Thanks alot for any hints.
Jan Münch
data {
int<lower=1> N_data; // number of data points
int<lower=0, upper = 1000> y_t[N_data]; // array observations ever element bigger als 0 to 20 binomainal draw(20, theta)
real<lower=0, upper = 10> time[N_data];
int N_channel;
}
transformed data{ // ... declarations ... statements ...
}
parameters { // The parameters we want to inference by via Stan
simplex[2] mu;
real<lower = 0, upper = 5> theta[2];
}
transformed parameters { // ... declarations ... statements ...

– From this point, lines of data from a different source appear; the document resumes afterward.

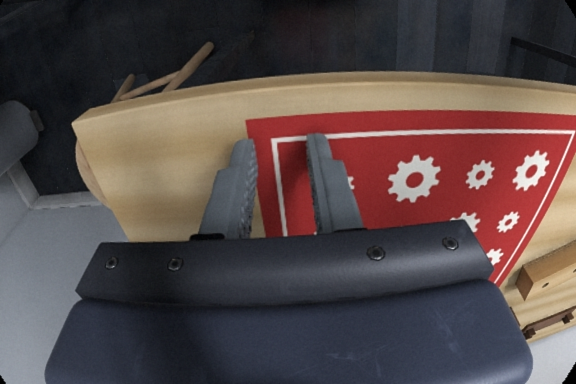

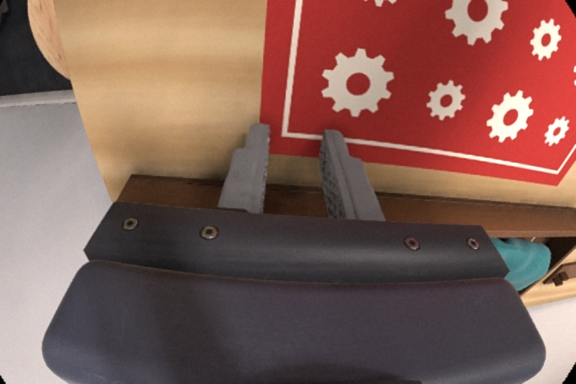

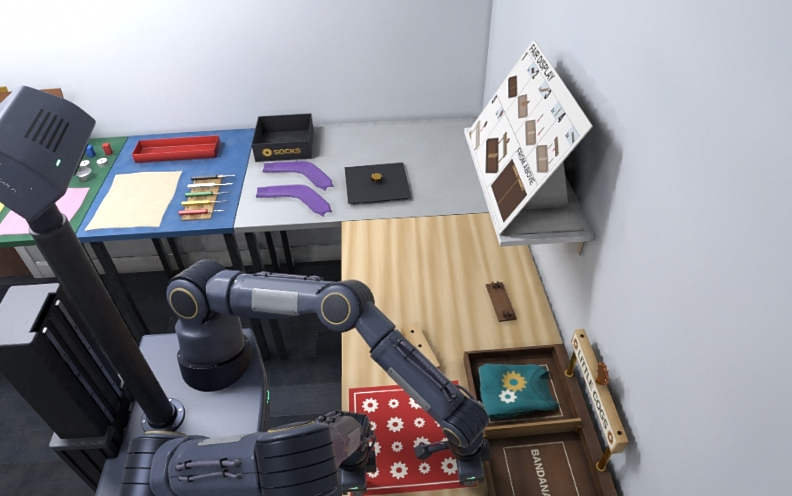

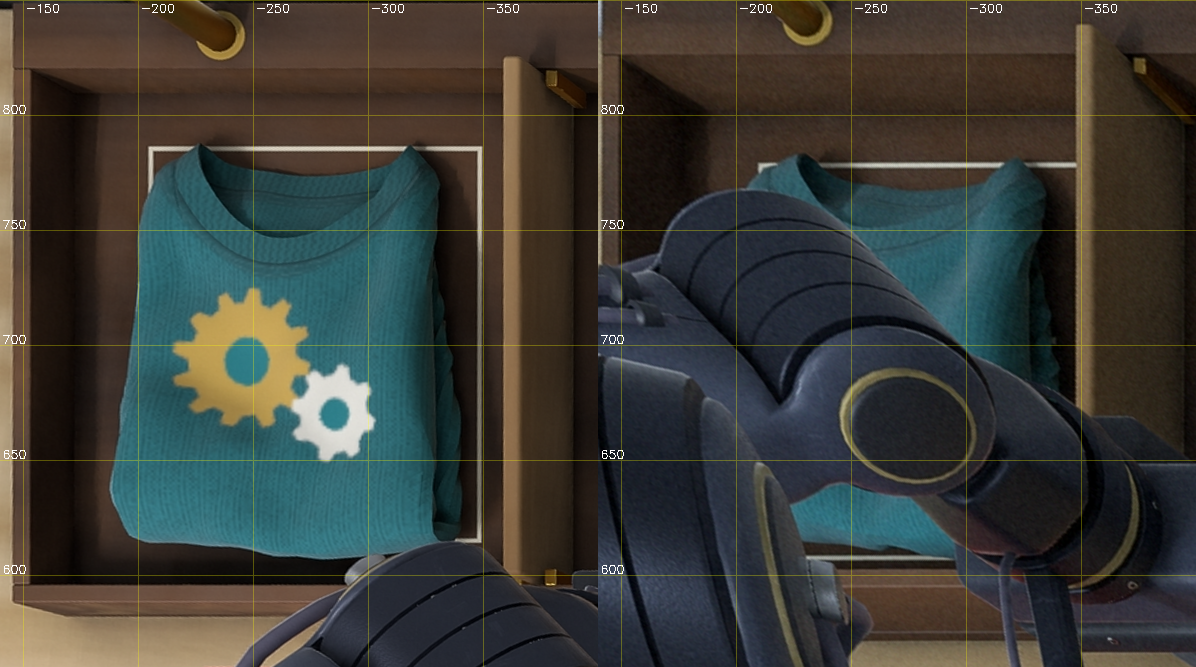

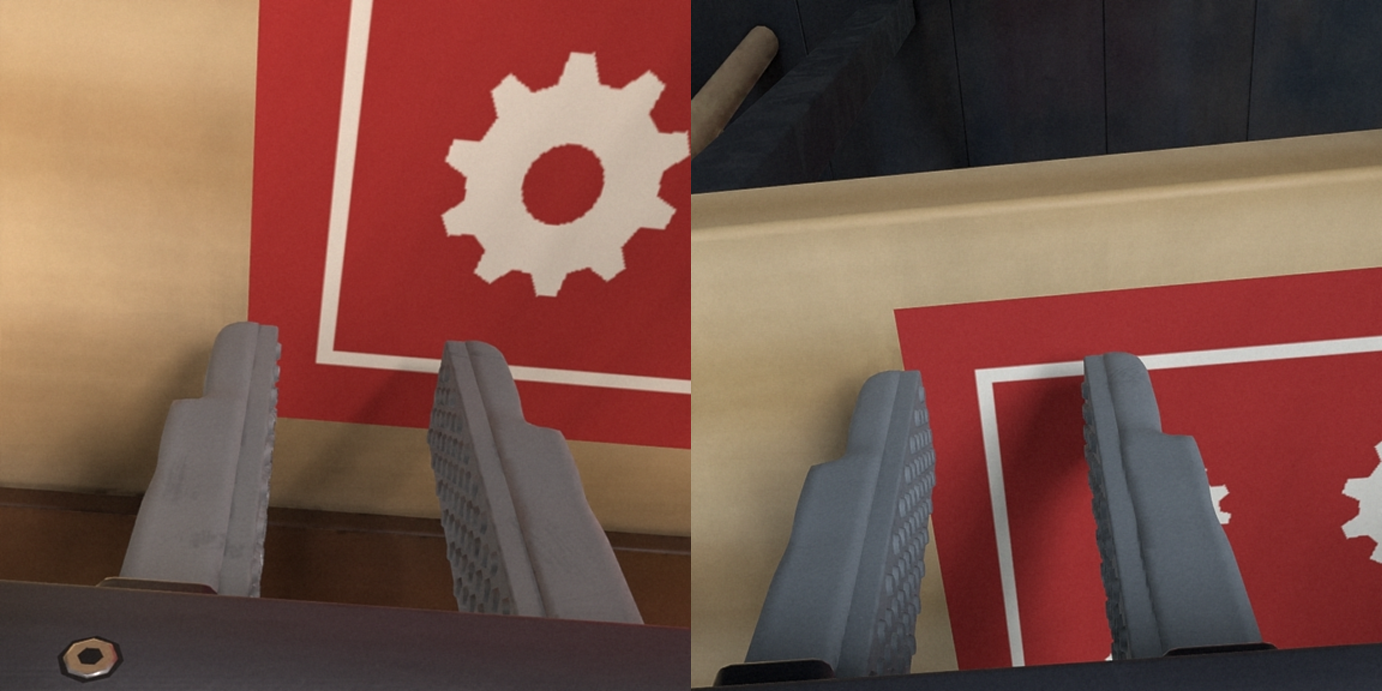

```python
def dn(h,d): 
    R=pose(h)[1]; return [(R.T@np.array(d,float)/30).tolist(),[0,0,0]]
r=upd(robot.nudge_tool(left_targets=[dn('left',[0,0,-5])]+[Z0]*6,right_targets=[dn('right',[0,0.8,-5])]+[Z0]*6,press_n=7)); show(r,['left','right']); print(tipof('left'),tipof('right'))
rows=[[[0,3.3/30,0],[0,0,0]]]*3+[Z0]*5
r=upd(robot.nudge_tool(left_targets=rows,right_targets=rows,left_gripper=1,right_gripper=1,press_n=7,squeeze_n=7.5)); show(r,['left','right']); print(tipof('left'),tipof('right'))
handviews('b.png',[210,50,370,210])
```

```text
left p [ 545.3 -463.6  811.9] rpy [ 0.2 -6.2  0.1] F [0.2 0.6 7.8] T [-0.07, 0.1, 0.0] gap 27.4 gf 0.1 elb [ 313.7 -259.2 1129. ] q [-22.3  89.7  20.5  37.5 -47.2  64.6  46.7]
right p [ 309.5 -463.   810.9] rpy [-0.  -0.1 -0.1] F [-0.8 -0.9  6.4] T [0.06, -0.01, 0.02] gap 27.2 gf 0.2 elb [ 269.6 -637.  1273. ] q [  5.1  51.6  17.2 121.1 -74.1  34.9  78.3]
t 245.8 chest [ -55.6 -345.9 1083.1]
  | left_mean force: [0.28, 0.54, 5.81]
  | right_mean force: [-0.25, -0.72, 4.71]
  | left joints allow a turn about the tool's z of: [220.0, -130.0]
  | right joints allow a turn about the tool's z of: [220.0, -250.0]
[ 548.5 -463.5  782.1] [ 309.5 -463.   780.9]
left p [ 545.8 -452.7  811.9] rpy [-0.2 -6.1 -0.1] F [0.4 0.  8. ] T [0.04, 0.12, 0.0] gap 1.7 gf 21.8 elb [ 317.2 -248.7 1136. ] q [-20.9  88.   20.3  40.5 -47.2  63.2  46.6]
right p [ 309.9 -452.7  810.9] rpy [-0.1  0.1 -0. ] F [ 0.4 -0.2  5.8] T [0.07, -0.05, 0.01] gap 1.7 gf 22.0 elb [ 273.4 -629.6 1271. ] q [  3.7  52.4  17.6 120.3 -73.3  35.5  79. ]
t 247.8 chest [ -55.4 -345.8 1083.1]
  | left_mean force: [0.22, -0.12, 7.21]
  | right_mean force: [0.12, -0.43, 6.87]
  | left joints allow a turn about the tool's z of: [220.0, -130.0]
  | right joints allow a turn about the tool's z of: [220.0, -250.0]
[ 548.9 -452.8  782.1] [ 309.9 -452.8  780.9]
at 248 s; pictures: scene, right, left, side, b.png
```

real<lower = 0, upper = 1> probabilty[N]; // fitted values
for(i in 1:N)
probabilty[i] = 1 - mu[1] * exp(-theta[1] * time[i])- mu[2]* exp(-theta[2]*time[i]);
}
model {
theta[1] ~ uniform(0.0,3);
theta[2] ~ uniform(2.0,5);
y_t ~ binomial(N_channel, probabilty);
//y_gaus ~ normal(y_t,sigma);
}
generated quantities { // ... declarations ... statements ...
}
"""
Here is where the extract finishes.